Happy New Year! I’m running a little late this week thanks to a round with the trending crud/flu that took me out of commission completely for about three days. I am rarely sick so it drives me crazy to not get all of my To Do list done. I think one of my goals this year is to not be so hard on myself. I am often my own worst enemy. 

So do you make resolutions or set new goals at the beginning of the year? I always do. I like the feeling of a fresh start. About November I start pondering what did or didn’t happen that year and what I want to accomplish in the new year.

In 2017 life happened and most of my plans had to be put on hold, but I had set a goal of improving my knitting skills and learning how to knit socks. Little did I know just how important that seemingly little goal would be in 2017. I ended the year with two good pairs of hand knit socks and my first knitted sweater. That doesn’t sound like much but honestly I think my sanity was saved by knitting.


My actual amount of knitting included four prototype socks until I found two patterns I liked and managed two finished pairs of socks. So how did my knitting goal save my sanity? I am a born maker. I think with my hands more than my brain alone. All through school I got in trouble for drawing in class. It has now been proven that students who draw in class retain information better. Unfortunately back in my day, the teachers didn’t believe me when I told them that. 

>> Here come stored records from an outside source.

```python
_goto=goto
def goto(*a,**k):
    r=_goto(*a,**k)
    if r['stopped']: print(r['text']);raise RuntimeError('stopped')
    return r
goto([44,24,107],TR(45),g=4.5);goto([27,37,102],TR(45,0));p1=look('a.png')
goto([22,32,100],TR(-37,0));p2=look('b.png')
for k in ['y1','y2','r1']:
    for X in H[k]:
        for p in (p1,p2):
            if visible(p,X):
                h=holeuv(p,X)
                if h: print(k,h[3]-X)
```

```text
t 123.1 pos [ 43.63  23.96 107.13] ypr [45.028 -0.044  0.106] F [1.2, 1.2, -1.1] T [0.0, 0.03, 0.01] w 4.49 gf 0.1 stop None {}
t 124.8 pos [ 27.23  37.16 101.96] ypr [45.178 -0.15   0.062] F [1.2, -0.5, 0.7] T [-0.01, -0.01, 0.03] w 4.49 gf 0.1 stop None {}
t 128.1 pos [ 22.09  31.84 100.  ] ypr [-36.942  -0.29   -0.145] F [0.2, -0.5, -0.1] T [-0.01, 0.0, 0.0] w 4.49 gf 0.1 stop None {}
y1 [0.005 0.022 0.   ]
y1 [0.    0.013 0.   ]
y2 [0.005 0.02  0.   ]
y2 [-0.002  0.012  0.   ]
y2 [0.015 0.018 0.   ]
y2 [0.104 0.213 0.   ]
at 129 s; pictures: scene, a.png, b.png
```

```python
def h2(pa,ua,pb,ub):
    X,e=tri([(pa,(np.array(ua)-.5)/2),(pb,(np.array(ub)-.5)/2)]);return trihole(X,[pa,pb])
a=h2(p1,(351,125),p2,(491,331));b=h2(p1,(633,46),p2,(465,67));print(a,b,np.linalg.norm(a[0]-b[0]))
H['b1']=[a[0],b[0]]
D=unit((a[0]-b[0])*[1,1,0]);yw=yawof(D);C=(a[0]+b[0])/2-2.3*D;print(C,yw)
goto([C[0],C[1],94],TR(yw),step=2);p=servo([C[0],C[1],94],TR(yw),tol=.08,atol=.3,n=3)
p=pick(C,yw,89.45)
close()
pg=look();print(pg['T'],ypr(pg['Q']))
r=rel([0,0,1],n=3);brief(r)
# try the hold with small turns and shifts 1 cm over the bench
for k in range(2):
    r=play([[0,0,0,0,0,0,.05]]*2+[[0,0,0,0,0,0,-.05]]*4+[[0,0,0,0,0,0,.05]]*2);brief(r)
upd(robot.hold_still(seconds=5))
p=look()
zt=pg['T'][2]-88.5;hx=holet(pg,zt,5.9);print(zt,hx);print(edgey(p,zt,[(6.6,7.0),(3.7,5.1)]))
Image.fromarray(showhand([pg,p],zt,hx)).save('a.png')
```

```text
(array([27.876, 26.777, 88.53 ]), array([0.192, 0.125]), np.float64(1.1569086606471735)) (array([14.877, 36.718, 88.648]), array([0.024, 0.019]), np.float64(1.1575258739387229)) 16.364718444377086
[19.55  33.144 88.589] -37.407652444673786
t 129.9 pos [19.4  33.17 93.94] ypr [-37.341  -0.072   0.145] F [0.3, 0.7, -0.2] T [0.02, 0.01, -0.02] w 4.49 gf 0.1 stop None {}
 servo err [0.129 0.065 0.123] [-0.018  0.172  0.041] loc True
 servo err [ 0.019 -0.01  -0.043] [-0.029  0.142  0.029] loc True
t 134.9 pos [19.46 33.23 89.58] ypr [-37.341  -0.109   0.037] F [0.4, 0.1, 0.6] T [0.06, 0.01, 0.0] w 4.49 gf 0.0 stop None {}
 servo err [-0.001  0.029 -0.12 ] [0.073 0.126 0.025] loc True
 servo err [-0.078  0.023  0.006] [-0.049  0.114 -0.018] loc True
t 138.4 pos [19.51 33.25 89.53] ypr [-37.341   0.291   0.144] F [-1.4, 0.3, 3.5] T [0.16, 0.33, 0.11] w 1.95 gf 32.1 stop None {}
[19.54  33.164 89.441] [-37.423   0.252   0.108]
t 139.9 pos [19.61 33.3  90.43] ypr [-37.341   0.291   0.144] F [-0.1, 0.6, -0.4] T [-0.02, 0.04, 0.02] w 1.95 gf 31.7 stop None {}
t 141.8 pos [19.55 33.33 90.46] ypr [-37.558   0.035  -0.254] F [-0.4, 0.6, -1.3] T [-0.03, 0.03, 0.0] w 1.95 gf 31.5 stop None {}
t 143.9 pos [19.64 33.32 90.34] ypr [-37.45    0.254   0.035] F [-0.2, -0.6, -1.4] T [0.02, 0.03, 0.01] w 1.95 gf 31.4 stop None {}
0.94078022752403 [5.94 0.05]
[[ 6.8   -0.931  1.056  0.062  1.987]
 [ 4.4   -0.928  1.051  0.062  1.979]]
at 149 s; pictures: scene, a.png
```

I had already started working on socks when my sister-in-law died and I had yarn on the needles. When Miss L. came to live with us, our newly painted and remodeled guest room/office/studio became her room. Suddenly my life line of creative endeavors got packed up and sent to storage. I was left with just my drawing pencils, paper and my knitting. I no longer had my paints that I had enjoyed so much in the previous year and was making vast improvement with. My easel is a big, complicated travel easel that would not fit anywhere in the house now. I will be honest. I was heartbroken. Anyone who has a creative drive will understand. It’s like oxygen for us. We HAVE to do it to be a tolerable, stable human being. 

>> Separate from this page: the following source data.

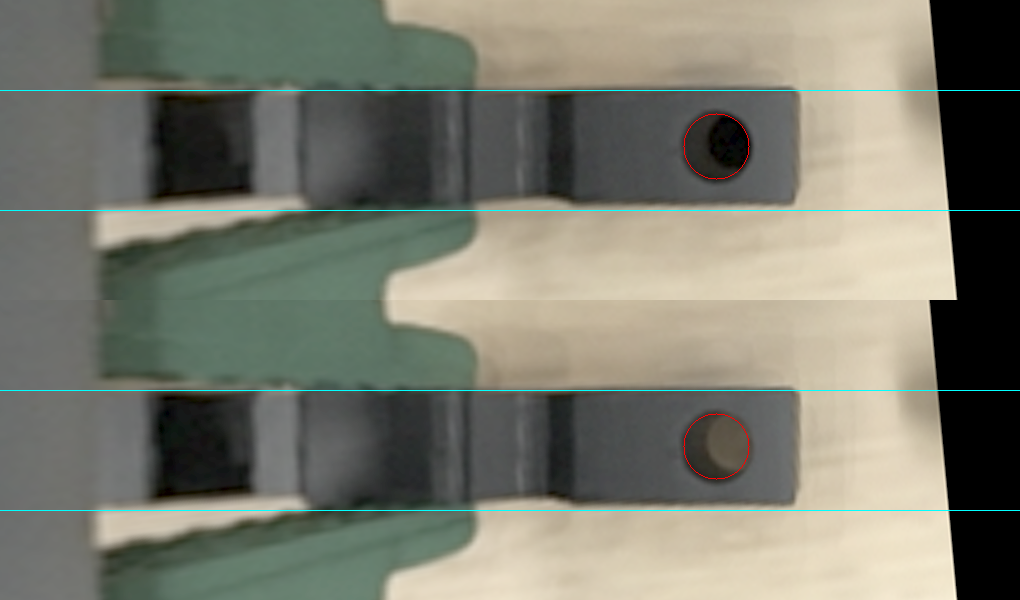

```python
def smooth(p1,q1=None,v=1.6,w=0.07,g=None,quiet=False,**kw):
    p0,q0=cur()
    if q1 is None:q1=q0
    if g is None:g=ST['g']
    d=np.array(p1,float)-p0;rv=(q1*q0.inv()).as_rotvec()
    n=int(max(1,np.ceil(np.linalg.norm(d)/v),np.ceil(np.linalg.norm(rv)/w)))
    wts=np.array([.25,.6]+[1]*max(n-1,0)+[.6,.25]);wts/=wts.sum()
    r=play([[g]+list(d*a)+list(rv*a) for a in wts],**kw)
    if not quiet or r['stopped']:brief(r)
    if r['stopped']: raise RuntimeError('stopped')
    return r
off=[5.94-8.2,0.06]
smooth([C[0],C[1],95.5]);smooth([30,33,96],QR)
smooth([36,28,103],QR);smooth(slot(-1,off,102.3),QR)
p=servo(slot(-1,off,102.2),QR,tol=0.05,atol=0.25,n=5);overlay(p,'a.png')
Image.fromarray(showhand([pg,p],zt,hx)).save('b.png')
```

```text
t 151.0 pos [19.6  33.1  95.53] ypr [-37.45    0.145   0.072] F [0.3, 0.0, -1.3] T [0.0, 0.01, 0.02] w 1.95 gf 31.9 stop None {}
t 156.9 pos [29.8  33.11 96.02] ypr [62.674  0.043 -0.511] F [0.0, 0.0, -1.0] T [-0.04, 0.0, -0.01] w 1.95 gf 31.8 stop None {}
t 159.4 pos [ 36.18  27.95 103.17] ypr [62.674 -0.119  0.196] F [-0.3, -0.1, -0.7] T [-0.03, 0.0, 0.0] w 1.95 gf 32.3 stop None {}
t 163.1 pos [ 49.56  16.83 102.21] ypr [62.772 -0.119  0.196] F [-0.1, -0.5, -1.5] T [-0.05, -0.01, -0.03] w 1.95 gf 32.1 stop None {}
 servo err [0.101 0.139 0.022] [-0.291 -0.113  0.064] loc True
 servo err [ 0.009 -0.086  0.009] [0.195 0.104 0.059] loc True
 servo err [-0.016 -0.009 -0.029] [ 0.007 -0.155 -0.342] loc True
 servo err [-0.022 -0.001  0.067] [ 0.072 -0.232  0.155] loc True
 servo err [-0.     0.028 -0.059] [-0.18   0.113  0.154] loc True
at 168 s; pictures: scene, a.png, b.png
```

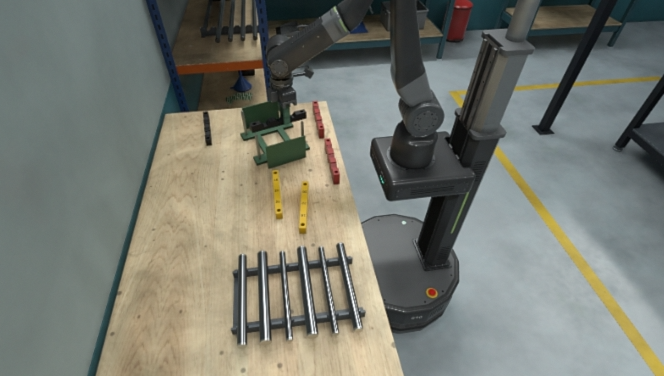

Knitting became my only outlet. There was so much going on during the past six months that I rarely had time for anything more than a row of stitches in stolen moments or in the middle of the night during weeks and weeks of insomnia as my poor brain tried to solve some great big problems. I’m very thankful for the two commissioned drawings I had this year. They gave me the opportunity to keep my drawing skills fresh and something to focus on besides what was going on around me and feel a little more normal.

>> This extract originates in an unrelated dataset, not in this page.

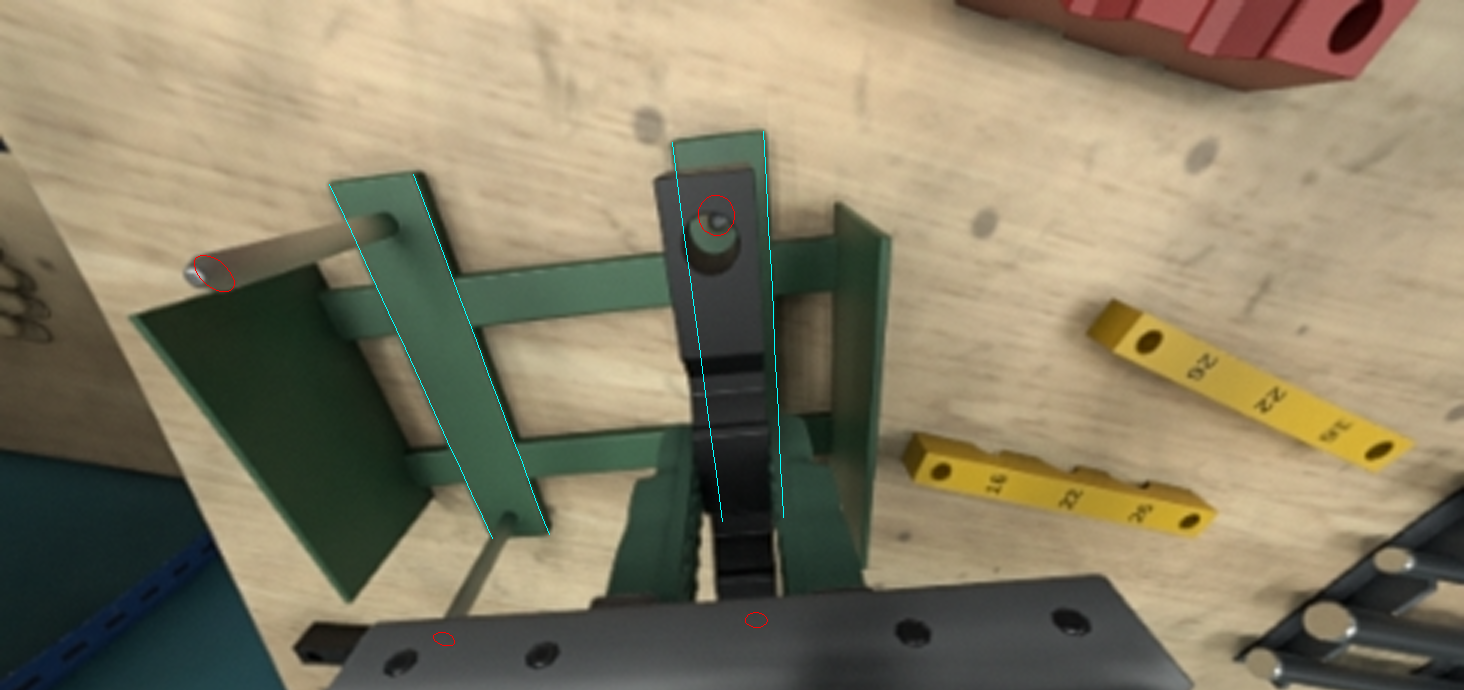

When I say that knitting saved my sanity, I mean that the rhythm of the needles calmed me when the stress was overwhelming, the beautiful colors and texture of the yarn fed my soul, the difficult parts of the pattern focused my mind on something away from the frustration I was feeling and I could escape the world for a little while with my earbuds, some music and my knitting. I will forever be thankful that the simple act of making something got me through such a difficult time. The people that live with me will also be thankful! 

To top it all off, I now have the MOST cozy, comfortable socks and sweater that I have ever owned.  Now I know why some knitters get addicted to sock making.  


So, what is on my 2018 goal list?  Lots and lots of making!  I already have a new project on my needles but it will be a gift so I can’t divulge more than that right now. There are actually several gifts on my list. Miss L. and I will be sewing some gifts and hopefully some clothes for ourselves.  I am IMPATIENTLY waiting on my new table easel that was delayed by the snow storm. THERE WILL BE PAINTING DONE THIS YEAR! I will fill in details as I go along in the year. 


2018 is starting out with a feeling of relief of surviving 2017, a settling into the new normal for us, an appreciation for the simple, everyday joys and a looking forward now. 2017 involved much looking into the past and though it wasn’t my past, it was hard to watch the sadness and pain that those near to me were suffering.  It’s good to see smiles, hear laughter and sense peace in them now. 

I wish you all a beautiful 2018. Go make something good.